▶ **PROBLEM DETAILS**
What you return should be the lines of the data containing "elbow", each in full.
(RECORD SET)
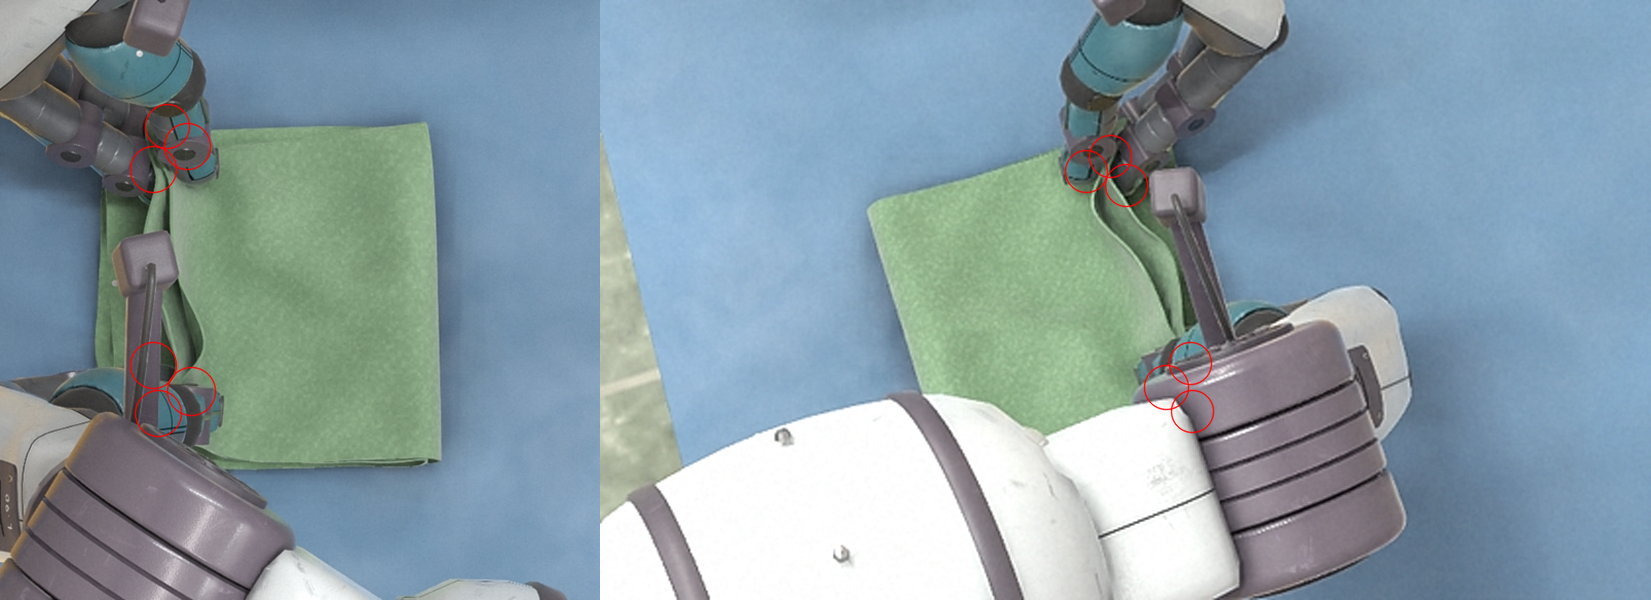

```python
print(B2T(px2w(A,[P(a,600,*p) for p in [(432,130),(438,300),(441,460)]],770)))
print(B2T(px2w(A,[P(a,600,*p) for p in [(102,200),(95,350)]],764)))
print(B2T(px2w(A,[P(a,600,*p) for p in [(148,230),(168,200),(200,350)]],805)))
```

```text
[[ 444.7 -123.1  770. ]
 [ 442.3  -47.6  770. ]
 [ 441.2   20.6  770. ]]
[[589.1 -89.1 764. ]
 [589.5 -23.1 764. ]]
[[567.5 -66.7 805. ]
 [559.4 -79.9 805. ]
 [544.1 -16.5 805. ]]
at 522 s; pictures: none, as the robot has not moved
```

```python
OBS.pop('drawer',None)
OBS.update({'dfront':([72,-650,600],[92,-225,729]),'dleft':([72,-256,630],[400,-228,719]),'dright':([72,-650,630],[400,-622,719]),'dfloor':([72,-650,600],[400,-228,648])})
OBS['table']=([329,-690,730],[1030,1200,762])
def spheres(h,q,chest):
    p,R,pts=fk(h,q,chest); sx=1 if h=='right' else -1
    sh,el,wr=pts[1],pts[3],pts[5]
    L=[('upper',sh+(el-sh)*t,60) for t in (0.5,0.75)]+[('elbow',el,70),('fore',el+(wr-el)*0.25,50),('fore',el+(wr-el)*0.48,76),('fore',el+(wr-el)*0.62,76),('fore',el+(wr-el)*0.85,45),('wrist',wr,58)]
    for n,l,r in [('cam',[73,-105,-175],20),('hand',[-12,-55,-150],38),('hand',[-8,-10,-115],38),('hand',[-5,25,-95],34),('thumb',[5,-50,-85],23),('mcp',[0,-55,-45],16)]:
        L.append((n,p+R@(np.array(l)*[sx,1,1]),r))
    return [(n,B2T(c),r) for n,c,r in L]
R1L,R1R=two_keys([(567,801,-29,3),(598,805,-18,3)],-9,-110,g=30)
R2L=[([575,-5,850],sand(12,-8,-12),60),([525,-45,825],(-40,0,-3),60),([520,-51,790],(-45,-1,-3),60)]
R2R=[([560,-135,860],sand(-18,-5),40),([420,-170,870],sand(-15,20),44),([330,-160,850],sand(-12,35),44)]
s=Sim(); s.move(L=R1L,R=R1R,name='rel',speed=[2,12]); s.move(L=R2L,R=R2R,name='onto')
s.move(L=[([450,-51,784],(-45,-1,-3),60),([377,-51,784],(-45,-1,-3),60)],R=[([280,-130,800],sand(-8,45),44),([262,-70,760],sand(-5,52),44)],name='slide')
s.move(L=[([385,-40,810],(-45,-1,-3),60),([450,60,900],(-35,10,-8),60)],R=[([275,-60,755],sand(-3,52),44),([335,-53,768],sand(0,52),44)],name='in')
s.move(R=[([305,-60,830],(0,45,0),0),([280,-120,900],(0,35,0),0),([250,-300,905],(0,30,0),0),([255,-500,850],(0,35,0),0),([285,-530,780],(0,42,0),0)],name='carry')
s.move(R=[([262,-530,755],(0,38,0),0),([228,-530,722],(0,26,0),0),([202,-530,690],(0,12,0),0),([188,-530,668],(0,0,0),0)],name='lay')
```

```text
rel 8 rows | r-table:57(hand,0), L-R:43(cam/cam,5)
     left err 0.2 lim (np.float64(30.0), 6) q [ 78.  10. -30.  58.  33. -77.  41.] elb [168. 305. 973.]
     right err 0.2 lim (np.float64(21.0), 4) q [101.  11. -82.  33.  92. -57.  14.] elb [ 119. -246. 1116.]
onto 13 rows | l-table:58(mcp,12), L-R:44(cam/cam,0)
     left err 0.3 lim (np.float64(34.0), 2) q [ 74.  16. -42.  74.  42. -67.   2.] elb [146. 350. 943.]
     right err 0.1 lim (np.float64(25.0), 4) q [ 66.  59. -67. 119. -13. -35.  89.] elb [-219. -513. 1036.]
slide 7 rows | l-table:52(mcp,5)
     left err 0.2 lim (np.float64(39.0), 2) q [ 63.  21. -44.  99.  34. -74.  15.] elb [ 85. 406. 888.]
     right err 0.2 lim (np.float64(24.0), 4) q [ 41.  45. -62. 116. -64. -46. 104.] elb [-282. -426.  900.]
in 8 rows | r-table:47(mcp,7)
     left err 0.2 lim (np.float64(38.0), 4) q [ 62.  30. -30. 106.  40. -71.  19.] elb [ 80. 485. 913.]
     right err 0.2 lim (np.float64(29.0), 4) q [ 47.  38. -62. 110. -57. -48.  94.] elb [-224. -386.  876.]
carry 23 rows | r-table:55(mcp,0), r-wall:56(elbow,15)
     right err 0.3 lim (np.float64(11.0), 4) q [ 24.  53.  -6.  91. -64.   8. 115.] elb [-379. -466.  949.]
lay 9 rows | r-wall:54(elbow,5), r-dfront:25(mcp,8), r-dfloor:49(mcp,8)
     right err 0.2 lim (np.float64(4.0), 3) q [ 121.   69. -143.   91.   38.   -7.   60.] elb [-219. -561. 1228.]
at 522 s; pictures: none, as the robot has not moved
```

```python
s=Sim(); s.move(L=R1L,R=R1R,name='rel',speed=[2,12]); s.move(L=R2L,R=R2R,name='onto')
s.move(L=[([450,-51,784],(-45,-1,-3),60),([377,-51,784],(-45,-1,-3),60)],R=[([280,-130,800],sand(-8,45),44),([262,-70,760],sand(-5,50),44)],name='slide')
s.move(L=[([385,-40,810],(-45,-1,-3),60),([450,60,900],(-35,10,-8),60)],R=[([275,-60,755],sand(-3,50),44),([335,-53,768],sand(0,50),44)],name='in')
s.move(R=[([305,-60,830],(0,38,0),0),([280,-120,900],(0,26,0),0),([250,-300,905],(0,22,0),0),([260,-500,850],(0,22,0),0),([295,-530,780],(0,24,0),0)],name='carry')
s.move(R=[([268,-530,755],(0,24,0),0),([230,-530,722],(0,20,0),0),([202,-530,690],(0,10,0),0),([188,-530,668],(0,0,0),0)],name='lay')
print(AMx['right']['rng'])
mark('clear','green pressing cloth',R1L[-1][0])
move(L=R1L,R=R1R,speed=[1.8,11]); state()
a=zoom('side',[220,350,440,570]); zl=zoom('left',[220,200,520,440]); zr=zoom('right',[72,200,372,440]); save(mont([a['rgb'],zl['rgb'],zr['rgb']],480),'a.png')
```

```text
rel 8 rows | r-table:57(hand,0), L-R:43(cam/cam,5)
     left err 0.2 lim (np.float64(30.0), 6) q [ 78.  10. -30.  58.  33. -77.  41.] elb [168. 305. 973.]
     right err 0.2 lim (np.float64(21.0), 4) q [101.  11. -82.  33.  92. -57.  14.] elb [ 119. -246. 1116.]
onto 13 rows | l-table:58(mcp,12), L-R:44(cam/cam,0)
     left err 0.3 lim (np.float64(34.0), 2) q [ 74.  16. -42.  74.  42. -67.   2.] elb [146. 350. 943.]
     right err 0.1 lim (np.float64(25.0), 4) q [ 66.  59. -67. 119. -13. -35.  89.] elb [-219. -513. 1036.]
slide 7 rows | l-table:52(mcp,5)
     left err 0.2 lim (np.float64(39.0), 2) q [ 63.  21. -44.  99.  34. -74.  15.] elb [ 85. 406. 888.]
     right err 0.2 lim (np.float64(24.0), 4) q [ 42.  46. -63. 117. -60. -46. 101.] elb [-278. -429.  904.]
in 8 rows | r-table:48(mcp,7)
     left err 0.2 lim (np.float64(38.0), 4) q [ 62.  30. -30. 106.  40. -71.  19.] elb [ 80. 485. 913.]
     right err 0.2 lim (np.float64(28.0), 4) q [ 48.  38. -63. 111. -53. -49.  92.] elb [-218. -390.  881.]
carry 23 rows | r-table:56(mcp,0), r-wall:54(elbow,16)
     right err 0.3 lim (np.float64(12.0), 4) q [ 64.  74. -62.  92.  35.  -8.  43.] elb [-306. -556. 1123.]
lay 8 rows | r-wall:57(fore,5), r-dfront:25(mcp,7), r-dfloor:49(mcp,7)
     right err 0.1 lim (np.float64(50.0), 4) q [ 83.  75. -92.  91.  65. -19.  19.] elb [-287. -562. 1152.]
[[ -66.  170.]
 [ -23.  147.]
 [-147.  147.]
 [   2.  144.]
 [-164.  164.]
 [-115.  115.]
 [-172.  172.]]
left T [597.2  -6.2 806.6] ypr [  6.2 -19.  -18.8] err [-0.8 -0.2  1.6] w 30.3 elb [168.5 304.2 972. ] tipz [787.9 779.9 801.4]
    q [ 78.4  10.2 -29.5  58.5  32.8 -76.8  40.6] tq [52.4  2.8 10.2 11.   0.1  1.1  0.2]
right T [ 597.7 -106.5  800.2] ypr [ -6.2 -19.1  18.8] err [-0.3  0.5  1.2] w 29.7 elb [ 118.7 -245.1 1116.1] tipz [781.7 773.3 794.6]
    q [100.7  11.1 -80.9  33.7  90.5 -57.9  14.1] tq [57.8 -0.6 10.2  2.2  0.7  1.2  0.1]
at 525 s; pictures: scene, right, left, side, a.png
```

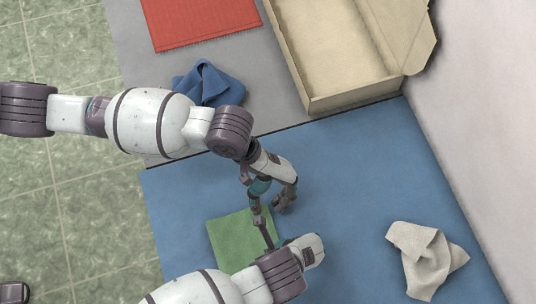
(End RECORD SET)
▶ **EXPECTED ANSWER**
    L=[('upper',sh+(el-sh)*t,60) for t in (0.5,0.75)]+[('elbow',el,70),('fore',el+(wr-el)*0.25,50),('fore',el+(wr-el)*0.48,76),('fore',el+(wr-el)*0.62,76),('fore',el+(wr-el)*0.85,45),('wrist',wr,58)]
carry 23 rows | r-table:55(mcp,0), r-wall:56(elbow,15)
lay 9 rows | r-wall:54(elbow,5), r-dfront:25(mcp,8), r-dfloor:49(mcp,8)
carry 23 rows | r-table:56(mcp,0), r-wall:54(elbow,16)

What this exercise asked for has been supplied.